Le Président Patrick Ollier a indiqué que les pouvoirs de la commission restaient inchangés jusqu’à la mise en place de la nouvelle Assemblée nationale. Si, durant cette période de suspension des travaux, un événement grave, par exemple un attentat terroriste en France ou une crise internationale, se produisait, le Président de l’Assemblée nationale pourrait être amené à la convoquer, ce qui d’ailleurs justifie l’élection d’un président en cas de vacance du siège. De même, à tout moment, la Commission des affaires économiques peut être amenée à se réunir, si son président juge que les circonstances l’exigent.

Le rapport d’activité sera rendu public dans les conditions habituelles d’un rapport d’information.

Puis le Président Patrick Ollier, après avoir remercié l’ensemble des membres de la Commission pour leur participation aux travaux de la commission, a exprimé le sentiment d’avoir fait partie d’une équipe et d’avoir beaucoup appris, au contact de ses collègues, en occupant la fonction de président.
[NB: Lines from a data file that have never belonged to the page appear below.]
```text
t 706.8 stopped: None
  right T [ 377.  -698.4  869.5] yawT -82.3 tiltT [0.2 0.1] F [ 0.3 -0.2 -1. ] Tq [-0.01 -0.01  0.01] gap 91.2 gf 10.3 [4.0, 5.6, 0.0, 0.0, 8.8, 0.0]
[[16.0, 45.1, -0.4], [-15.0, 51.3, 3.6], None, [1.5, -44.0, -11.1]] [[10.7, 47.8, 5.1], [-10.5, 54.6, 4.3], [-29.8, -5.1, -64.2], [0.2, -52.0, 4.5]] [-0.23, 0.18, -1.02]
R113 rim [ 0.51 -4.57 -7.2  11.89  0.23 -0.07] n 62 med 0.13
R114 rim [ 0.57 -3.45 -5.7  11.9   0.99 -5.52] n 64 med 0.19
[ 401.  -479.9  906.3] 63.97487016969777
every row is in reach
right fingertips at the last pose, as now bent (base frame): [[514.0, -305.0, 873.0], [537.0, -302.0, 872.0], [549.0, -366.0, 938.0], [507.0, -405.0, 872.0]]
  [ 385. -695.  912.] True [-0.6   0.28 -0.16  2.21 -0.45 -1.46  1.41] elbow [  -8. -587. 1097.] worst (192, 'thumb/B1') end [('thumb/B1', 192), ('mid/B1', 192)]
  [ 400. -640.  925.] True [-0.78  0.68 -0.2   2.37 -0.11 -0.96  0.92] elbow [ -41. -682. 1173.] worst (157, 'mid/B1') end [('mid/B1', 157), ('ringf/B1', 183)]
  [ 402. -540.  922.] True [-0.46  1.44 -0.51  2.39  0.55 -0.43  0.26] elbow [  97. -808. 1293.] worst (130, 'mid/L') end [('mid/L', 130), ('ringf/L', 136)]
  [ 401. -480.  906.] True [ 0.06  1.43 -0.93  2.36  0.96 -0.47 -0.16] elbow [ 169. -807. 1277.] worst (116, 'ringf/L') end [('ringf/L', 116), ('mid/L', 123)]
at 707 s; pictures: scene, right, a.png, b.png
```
Il s’est déclaré certain que l’expérience partagée au cours de ces cinq années de travail commun ferait date pour les membres de la Commission.

M. Jean-Marc Lefranc a déclaré avoir vécu cinq années exceptionnelles au sein de la Commission des affaires économiques et que, si le sort lui était favorable, il serait heureux de retrouver, au début de la nouvelle législature, ses collègues de la commission et son président.

M. Serge Poignant a remercié le président Patrick Ollier pour la confiance qu’il avait accordée aux rapporteurs désignés par la Commission et les fonctionnaires de la Commission. Il a regretté à son tour que l’importance et la qualité du travail en commission ne soient pas mieux connues.

Le Président Patrick Ollier a indiqué que ce devait être une des tâches du futur président de l’Assemblée nationale que de mieux faire connaître l’activité des députés en commission.

La Commission a décidé, en application de l’article 145 du Règlement, le dépôt du rapport d’information en vue de sa publication.

Information relative à la Commission

La Commission a désigné M. Patrick Ollier, rapporteur d’information sur le bilan de l’activité de la commission des affaires économiques, de l’environnement et du territoire pendant la douzième législature (2002-2007).